The CueCat wasn’t the first attempt at getting people to link printed materials and online resources (see: the 1980s’ Cauzin Softstrip), but it was the first to garner real attention. I still have a boxed CueCat sitting behind my workspace sent out by Wired, which was also one of a handful of major publications that printed the codes during their short window of relevance.
Despite CueCat’s failure, taking $185 million in investment with it, a spate of CueCat 2.0s took off just a few years later. In Japan, handset makers, carriers, advertisers, and periodicals worked together using a common 2D visual data format called QR Code. That combination of related interests led QR Codes to be used by a substantial percentage of Japanese users with capable handsets in the early 2000s.
QR Code had competition in the form of Data Matrix, Scanbuy’s Ezcode, Microsoft Tag, and Jagtag—just a few of the royalty-free, licensed, and proprietary formats that never caught fire as smartphones with usable web browsers and decent cameras swept the globe starting in 2007. With no interest from mobile OS makers and other potential partners, 2D tags became a joke in the U.S. and Europe.
URL shorteners such as Bit.ly made it easier to share links on mobile devices, and mobile/desktop sync and reference transfer, like Apple’s Handoff, dramatically reduced the need for the kind of real world/digital world connection that tags offered.

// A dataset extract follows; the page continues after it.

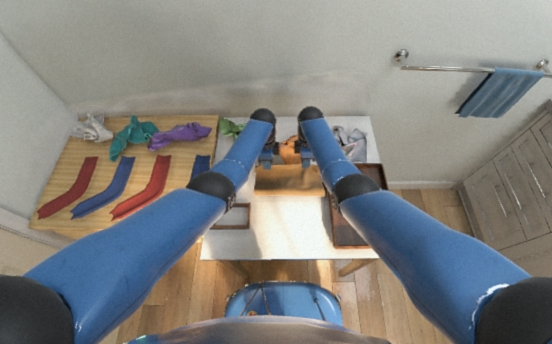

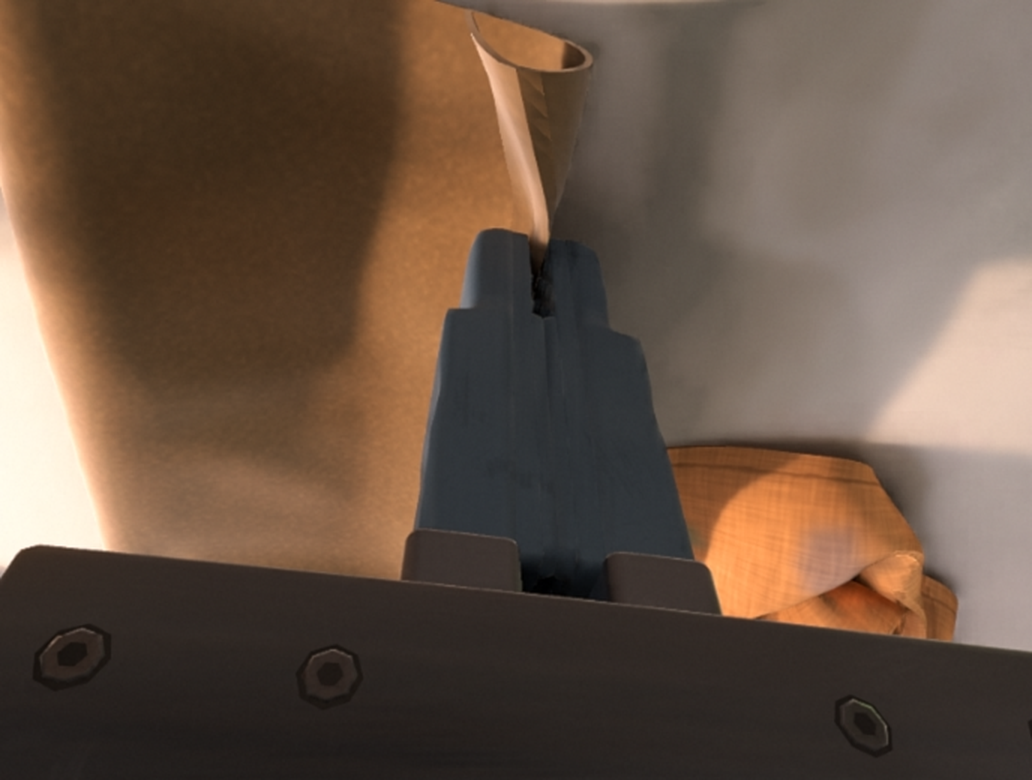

Now: The CurrentC mobile-payment system developed by a MCX, a consortium of American retailers looking to shed credit-card processing fees in favor of direct bank withdrawals from participating customers, also relied on QR Codes. A customer would first install and configure an app on their phone and link it to a bank account. Then at the point of sale, a retailer’s display would create a QR Code the customer would have to scan in the app.

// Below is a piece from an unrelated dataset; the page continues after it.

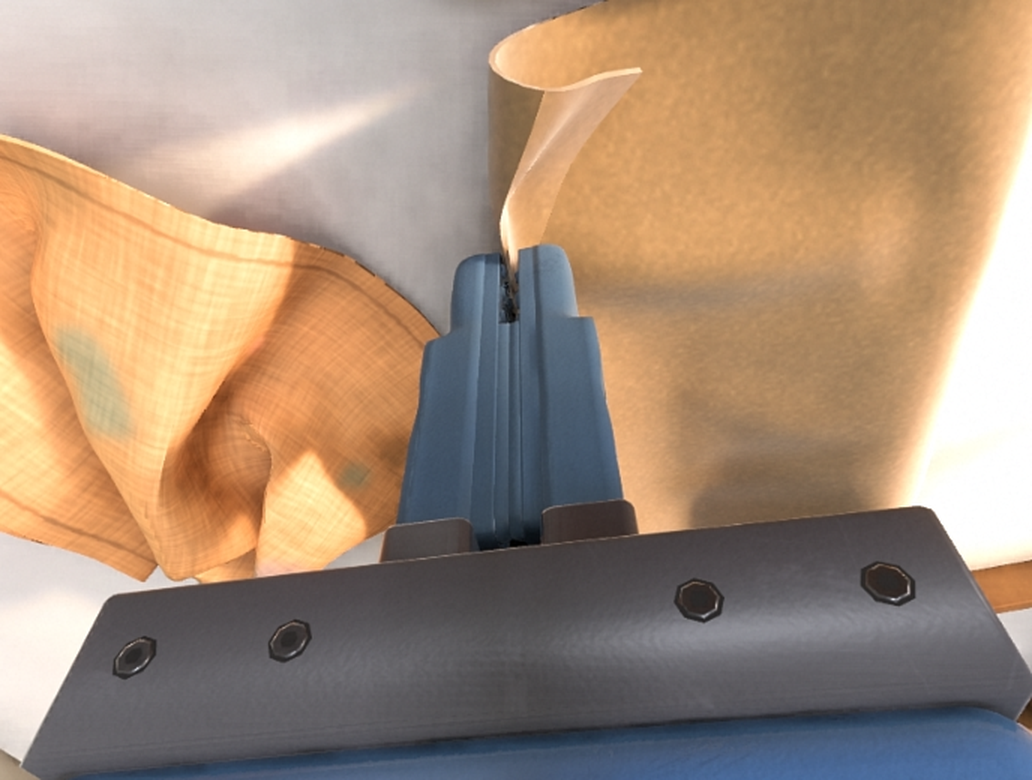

Needless to say, NFC-based mobile payment rendered this kludge pointless. After a failed pilot following long delays in introduction, MCX discontinued CurrentC and is retooling to provide back-end payment infrastructure instead.
Silver linings: QR Codes turned out to be an inefficient way for most people to scan a URL or other information, but they were a brilliant form of digital glue for an app to generate a code that a scanner at a retail branch, a movie theater, or a TSA counter could take action on. QR Codes are generated and used in the many billions a year for those purposes.
While 2D codes never went truly mainstream in the way their creators envisioned, Google has driven significant usage. The company adopted the codes in Android early on as a way of letting an Android user easily leap to an app in the Play store without having to search or punch in an app code. Later, it added it for signage distributed for Google Local and other projects. And in August 2015, Motorola updated the Camera app it installs on its Android phones to handle automated QR Code recognition. (A user is prompted before a browser loads the URL, in order to ward off the threat of physical-to-digital viruses.)
Such codes are also widely used within certain app ecosystems in which there are desktop and mobile components. I’m frequently asked by a mobile app to scan a code that appears in a browser or desktop native client after setting up an account. The WhatsApp messaging system relies heavily on QR Codes for authentication, in-person account exchanges, and security validation.